Toutefois, les gouvernements annoncent au fur et à mesure de la sortie de crise, un retrait de ces mesures. La perfusion prend fin et à quel prix ? Le leader mondial de l’assurance-crédit prévoit une hausse des défaillances à l’échelle internationale de +15% en 2022, après deux années de recul prononcé.
Une résurgence des défaillances d’entreprises hétérogène selon les régions du monde
Le nombre d’entreprise à mettre la clé sous la porte dépendra de la vitesse du retrait de ces dispositifs étatiques. En effet, dans les régions où les mesures étatiques ont été moins généreuses, la normalisation des niveaux de défaillances d’entreprises a déjà commencé.
Par exemple, chez les émergents d’Afrique, les niveaux de défaillances pré-crise seront rattrapés dès cette année, note le rapport. Le record revient à l’Inde qui verra ses défaillances d’entreprises croitre de +69% en 2022. Cela s’explique par une sortie de crise rapide et d’une reprise économique forte mais avec des mesures d’aide publique moindres.
Les pays d’Europe de l’Ouest, du fait de forte mesures publiques de soutien , voire de leur extension (cf. plan de relance Next Génération EU de 806,9 milliards d’euros), mettront plus de temps à retrouver des niveaux de défaillances similaires à ceux de 2019.
Enfin, aux Etats-Unis, les défaillances d’entreprises resteront à un niveau bas en 2021 et 2022, principalement grâce au soutien public massif déployé et à un rebond économique particulièrement fort, le plus rapide jamais enregistré lors des 3 dernières décennies.
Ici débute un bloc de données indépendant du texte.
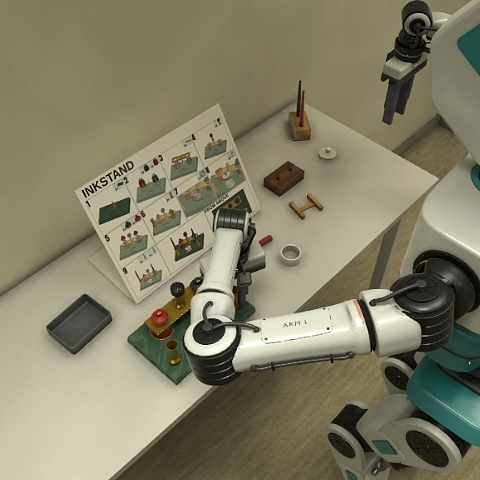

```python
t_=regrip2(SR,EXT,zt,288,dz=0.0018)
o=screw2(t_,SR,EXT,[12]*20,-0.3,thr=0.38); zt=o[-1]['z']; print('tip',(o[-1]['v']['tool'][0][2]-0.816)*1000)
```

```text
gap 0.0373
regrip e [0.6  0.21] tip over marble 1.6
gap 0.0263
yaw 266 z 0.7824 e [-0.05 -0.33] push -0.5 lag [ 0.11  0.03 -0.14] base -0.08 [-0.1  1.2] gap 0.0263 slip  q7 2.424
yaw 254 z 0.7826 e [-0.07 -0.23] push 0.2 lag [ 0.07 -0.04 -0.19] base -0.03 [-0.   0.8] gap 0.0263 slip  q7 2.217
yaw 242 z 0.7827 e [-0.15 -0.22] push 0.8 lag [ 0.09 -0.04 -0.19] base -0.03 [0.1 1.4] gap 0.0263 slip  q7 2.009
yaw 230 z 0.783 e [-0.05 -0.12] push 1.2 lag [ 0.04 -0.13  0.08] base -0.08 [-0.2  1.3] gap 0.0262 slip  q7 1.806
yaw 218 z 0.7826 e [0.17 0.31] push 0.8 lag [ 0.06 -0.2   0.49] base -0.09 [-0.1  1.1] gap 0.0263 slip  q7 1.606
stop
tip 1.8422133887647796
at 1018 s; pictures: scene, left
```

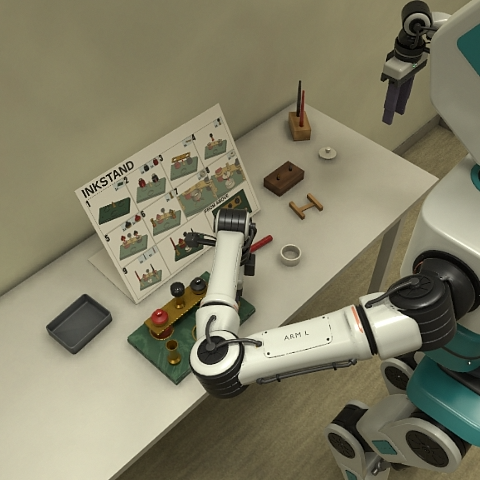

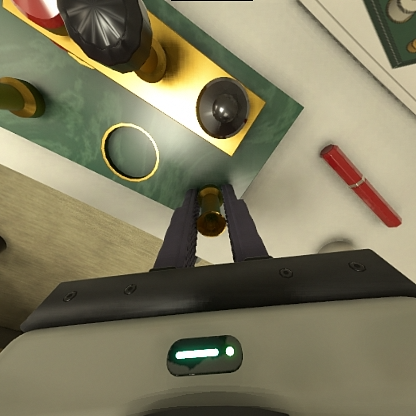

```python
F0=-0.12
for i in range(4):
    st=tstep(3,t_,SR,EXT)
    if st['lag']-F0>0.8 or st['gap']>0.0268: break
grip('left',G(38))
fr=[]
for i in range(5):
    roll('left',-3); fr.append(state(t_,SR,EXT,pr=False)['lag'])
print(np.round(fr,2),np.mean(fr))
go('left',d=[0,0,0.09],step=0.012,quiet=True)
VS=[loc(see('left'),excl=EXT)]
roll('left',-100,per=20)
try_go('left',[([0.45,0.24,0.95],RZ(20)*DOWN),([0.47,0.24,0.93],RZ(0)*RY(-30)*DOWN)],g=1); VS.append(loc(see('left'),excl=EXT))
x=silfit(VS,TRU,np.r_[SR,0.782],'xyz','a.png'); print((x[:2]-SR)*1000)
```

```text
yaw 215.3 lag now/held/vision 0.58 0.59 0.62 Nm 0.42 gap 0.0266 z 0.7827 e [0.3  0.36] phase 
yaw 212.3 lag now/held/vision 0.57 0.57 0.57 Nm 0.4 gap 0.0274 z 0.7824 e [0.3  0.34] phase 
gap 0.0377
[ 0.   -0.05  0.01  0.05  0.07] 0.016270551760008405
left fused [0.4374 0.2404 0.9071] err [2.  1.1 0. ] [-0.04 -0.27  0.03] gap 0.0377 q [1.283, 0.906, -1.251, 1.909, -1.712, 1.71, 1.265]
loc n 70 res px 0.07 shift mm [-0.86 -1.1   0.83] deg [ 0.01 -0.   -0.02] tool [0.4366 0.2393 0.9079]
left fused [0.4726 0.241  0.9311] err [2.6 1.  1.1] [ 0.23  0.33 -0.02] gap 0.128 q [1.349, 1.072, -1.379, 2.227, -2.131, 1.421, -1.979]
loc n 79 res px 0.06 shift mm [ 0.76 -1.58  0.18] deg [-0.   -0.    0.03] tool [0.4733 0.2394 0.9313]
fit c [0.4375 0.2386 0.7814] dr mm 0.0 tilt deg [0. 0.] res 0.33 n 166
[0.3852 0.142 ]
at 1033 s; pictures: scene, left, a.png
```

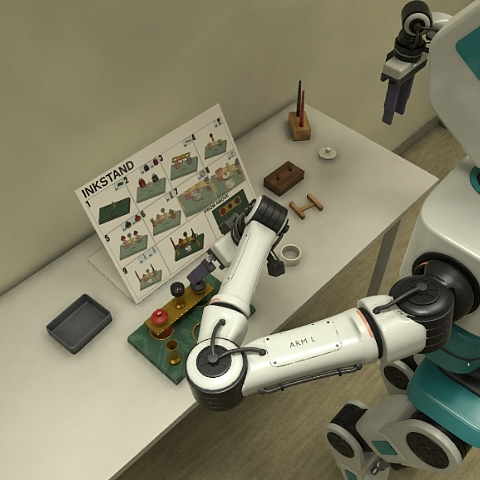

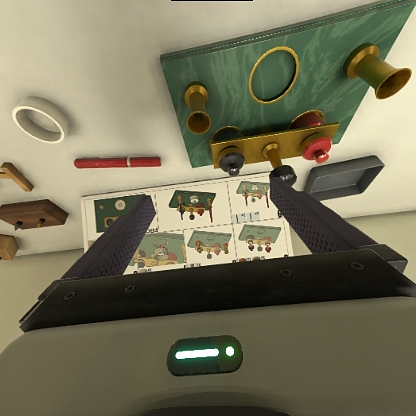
Fait encourageant, même si les défaillances d’entreprises augmenteront de 15% en 2022 à l’échelle mondiale, elles resteront inférieures de -4% par rapport à leur niveau de 2019.
Un rebond de 40% des défaillances d’entreprises françaises attendu en 2022
En France, le soutien massif aux entreprises a pour conséquence un recul de -38% des défaillances d’entreprises en 2020. Pour rappel, 9% du PIB français a été mobilisé à la fin mars 2021 pour venir en soutien aux entreprises. Les quatre mesures principales de soutien aux entreprises étaient l’activité partielle, le fonds de solidarité, les prêts garantis par l’Etat et les reports des cotisations sociales. Euler Hermès estime que l’ensemble de ces dispositifs ont permis d’éviter plus d’une défaillance d’entreprise sur deux en 2020.
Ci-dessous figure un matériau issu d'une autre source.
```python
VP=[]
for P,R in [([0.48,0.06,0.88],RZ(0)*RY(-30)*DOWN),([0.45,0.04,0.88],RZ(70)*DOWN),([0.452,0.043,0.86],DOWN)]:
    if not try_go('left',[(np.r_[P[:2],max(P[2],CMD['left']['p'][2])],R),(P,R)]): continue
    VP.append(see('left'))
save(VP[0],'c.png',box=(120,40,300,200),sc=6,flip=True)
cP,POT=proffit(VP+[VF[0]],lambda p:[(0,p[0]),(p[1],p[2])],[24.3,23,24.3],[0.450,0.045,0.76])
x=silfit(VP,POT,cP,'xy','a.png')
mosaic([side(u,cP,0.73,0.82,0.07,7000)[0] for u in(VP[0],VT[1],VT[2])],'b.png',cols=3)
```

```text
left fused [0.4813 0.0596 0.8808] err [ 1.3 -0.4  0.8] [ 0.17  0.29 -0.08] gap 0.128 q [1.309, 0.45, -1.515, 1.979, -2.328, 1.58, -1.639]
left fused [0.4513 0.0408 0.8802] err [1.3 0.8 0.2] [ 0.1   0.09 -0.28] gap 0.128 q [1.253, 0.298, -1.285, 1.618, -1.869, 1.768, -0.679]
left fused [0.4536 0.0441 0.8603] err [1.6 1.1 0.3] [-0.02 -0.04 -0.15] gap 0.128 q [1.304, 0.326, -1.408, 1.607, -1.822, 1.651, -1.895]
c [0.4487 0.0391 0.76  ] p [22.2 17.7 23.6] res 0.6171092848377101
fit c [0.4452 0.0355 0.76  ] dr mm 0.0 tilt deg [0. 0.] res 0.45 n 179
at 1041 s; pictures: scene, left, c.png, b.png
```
Néanmoins, cette perfusion a ses limites :
« Nous prévoyons un fort rebond des défaillances en France en 2022, de l’ordre de +40%. Ce rebond ne sera pas suffisant pour rattraper les niveaux de 2019. Toutefois, il est annonciateur d’une tendance : une reprise lente, mais progressive et durable, de la recrudescence des défaillances d’entreprises en France, synonyme de résurgence du risque d’impayés », répond Ana Boata, Directrice de la recherche économique d’Euler Hermès.
Mettre la clé sous la porte à cause de quoi ?
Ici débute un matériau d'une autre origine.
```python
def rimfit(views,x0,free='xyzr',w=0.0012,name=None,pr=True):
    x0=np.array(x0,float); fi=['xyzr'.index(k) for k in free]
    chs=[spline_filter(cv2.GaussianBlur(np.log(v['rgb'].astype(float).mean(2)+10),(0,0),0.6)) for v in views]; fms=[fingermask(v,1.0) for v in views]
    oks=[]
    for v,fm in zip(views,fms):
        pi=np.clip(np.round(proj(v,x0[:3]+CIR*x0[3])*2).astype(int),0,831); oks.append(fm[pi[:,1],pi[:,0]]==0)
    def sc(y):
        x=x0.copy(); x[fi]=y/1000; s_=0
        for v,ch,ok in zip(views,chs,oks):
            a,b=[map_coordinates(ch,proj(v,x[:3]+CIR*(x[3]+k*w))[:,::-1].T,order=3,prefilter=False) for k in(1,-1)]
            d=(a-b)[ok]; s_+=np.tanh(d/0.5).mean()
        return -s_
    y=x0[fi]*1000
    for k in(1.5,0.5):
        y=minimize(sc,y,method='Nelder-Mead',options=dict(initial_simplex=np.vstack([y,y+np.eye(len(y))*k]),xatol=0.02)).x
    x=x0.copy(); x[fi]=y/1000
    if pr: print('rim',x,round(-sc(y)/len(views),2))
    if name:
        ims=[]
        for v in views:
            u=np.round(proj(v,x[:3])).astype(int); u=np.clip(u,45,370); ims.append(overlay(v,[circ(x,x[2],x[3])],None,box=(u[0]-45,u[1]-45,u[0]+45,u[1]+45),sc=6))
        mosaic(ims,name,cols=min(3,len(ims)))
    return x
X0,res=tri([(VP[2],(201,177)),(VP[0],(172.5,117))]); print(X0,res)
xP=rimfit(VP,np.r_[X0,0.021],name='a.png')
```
L’évolution des défaillances d’entreprises dans les prochains mois sera dictée par plusieurs facteurs.
C’est d’abord la dynamique de la reprise économique mondiale. Cette dernière jouera un rôle important dans la façon dont les Etats retireront les mesures publiques de soutien. Et ce rythme de retrait aura un impact sur le rythme auquel les entreprises devront puiser dans leurs trésoreries.
De plus, de nombreuses entreprises demeurent encore en situation de fragilité. C’est notamment le cas des ‘zombies pré-covid-19’, artificiellement maintenues à flot par les mesures publiques de soutien.
Enfin, la reprise rapide des créations d’entreprises aura un impact sur l’accroissement mécanique du nombre d’entreprises à risque. Cela s’illustre notamment dans les secteurs où des entreprises ont été créées pour répondre à des besoins immédiats pendant la crise mais dont la viabilité est incertaine indique le rapport.